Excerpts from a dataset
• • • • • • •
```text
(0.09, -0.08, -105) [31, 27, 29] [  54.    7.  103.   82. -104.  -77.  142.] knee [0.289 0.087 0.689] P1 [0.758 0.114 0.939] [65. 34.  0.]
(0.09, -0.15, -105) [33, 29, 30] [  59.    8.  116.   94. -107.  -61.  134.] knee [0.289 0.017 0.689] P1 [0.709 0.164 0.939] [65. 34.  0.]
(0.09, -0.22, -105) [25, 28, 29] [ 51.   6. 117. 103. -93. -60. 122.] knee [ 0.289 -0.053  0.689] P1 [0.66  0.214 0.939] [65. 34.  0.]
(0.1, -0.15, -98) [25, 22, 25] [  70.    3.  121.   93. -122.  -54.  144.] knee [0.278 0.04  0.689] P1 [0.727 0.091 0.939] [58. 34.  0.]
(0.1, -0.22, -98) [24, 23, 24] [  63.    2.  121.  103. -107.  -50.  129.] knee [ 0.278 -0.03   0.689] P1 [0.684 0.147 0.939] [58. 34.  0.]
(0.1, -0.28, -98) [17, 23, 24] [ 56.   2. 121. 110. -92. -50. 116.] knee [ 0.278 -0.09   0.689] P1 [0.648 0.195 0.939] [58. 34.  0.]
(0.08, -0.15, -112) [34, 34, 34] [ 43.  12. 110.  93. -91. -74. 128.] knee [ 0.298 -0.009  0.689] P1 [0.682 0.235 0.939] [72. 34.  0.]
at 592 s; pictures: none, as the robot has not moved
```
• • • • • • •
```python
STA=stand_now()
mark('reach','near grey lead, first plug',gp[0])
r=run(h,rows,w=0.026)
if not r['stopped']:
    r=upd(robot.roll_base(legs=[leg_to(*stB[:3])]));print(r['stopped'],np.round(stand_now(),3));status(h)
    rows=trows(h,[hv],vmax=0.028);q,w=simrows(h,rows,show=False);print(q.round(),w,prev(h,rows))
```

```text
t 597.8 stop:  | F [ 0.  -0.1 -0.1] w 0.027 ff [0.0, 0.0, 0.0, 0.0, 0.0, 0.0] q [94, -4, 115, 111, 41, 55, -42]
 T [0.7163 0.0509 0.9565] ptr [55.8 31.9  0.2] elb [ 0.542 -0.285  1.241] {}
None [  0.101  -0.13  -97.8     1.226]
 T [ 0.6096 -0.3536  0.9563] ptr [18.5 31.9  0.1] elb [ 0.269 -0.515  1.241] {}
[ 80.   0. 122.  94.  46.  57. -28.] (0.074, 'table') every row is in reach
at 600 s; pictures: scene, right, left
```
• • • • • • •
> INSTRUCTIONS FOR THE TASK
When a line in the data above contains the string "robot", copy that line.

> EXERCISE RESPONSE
at 592 s; pictures: none, as the robot has not moved
    r=upd(robot.roll_base(legs=[leg_to(*stB[:3])]));print(r['stopped'],np.round(stand_now(),3));status(h)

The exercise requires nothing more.